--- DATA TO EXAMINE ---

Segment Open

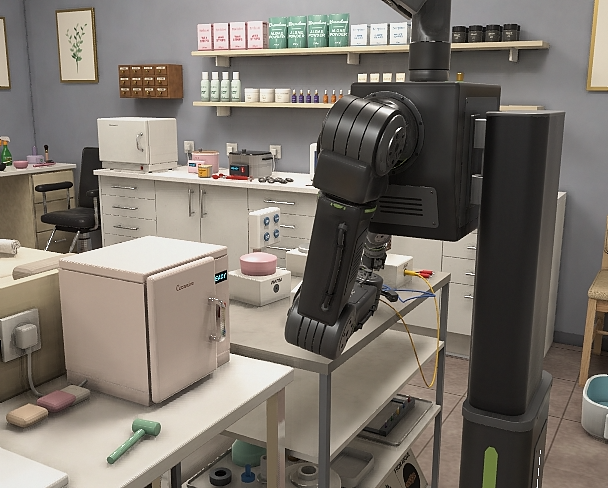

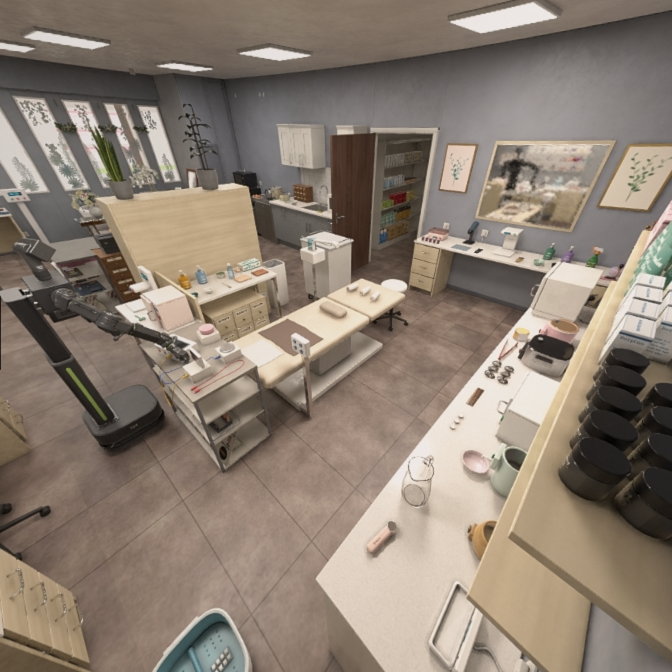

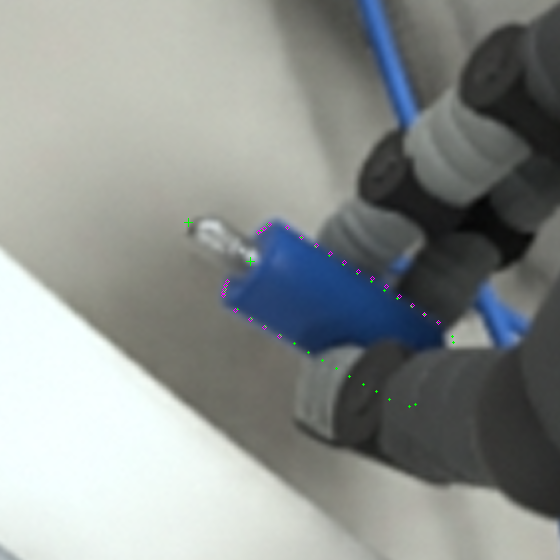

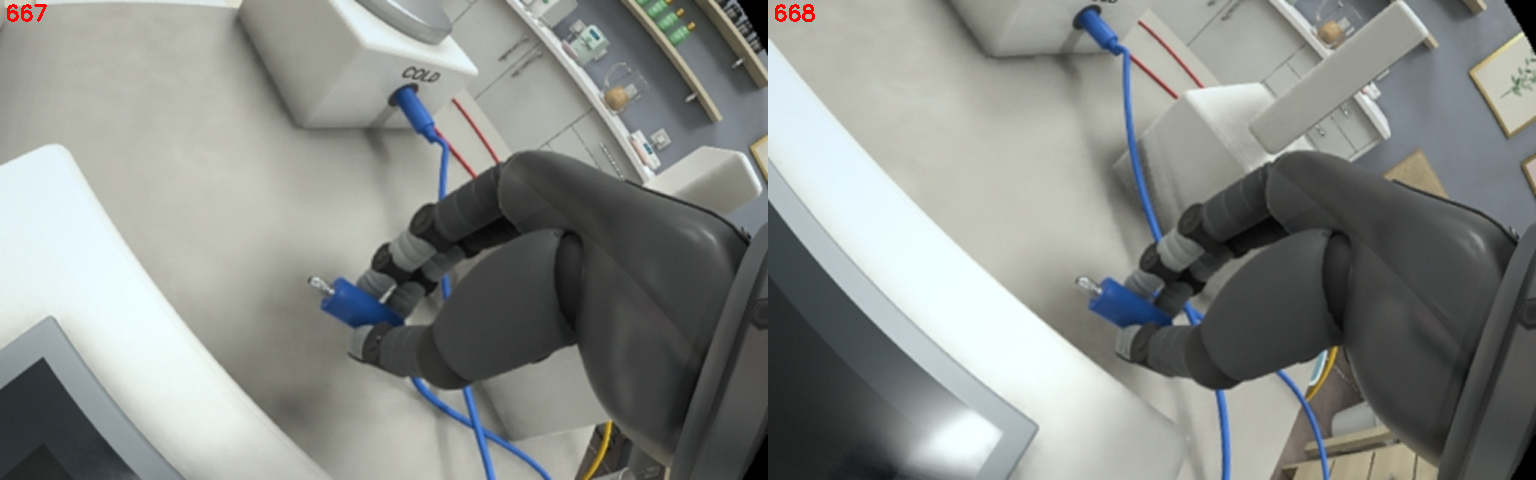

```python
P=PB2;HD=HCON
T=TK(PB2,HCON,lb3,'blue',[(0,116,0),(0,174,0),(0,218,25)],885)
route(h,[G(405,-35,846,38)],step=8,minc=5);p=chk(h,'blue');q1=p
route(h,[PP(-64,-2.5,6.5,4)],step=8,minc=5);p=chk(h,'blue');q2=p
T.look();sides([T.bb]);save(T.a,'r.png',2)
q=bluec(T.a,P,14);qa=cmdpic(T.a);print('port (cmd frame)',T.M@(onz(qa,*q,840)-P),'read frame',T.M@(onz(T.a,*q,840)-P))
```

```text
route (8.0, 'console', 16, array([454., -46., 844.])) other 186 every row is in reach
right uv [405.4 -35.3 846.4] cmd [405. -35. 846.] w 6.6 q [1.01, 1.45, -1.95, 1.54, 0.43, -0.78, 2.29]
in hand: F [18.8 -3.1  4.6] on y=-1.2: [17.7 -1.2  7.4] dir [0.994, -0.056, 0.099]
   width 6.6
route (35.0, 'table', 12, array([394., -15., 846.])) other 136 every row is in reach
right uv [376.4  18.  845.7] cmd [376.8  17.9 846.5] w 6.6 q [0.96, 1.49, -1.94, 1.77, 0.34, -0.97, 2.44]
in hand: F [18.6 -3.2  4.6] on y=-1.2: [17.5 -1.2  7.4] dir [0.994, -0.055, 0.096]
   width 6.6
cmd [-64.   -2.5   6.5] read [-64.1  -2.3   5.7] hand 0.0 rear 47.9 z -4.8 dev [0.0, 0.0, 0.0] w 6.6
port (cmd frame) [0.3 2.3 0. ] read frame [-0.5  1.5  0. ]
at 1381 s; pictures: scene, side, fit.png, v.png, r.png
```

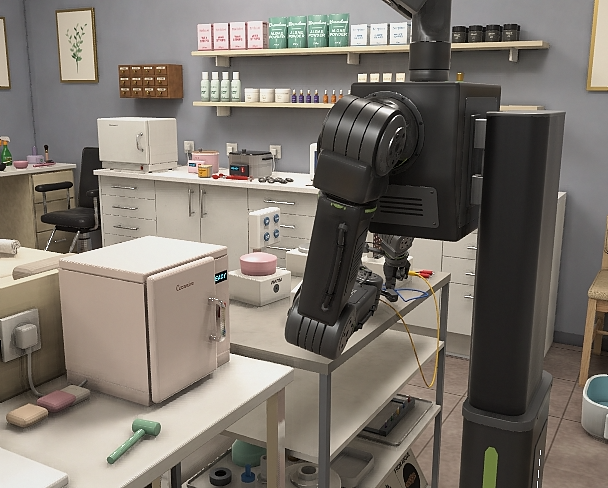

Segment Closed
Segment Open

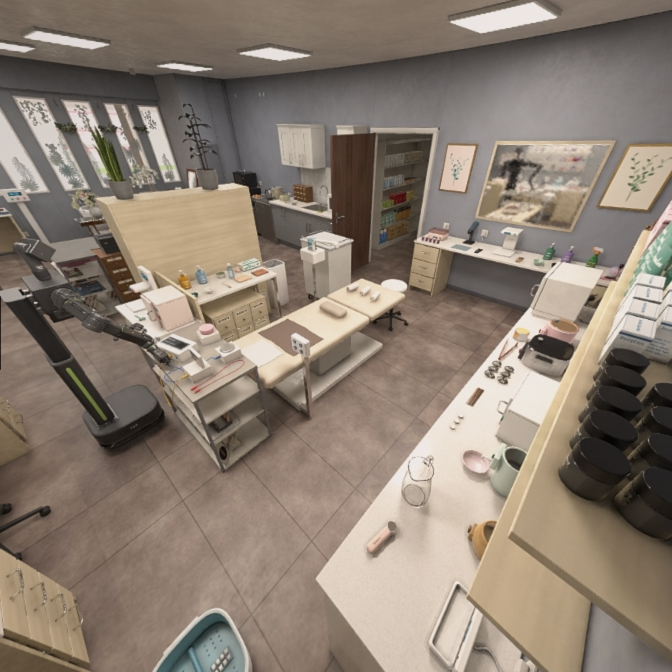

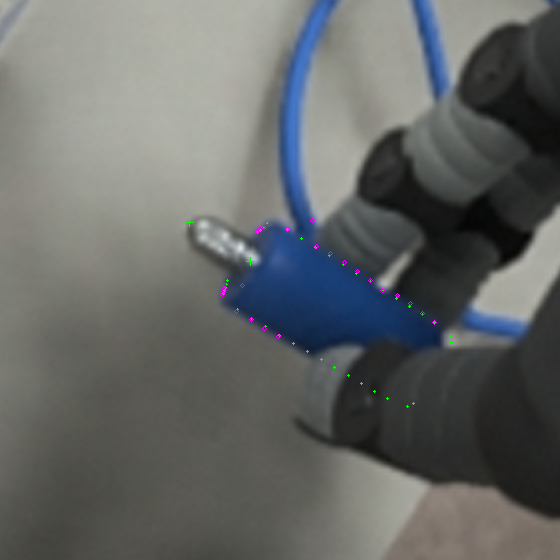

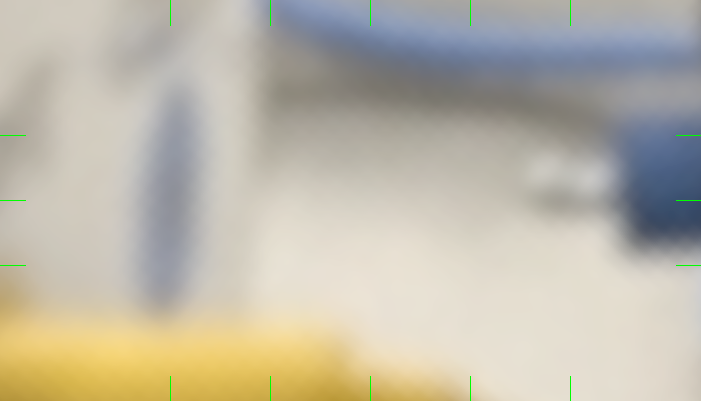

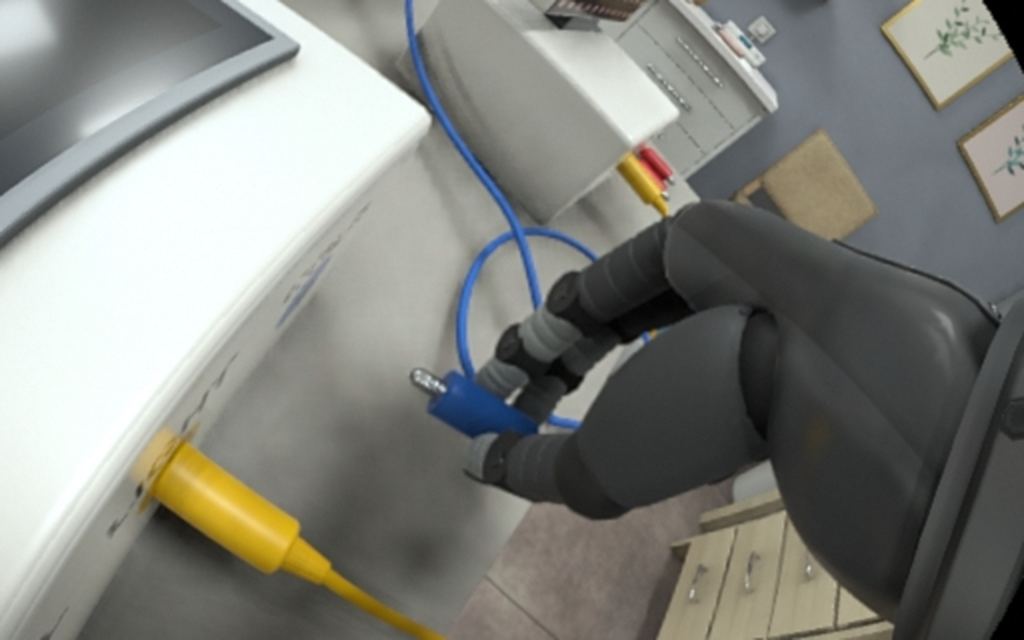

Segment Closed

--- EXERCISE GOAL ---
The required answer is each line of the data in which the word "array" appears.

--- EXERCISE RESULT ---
route (8.0, 'console', 16, array([454., -46., 844.])) other 186 every row is in reach
route (35.0, 'table', 12, array([394., -15., 846.])) other 136 every row is in reach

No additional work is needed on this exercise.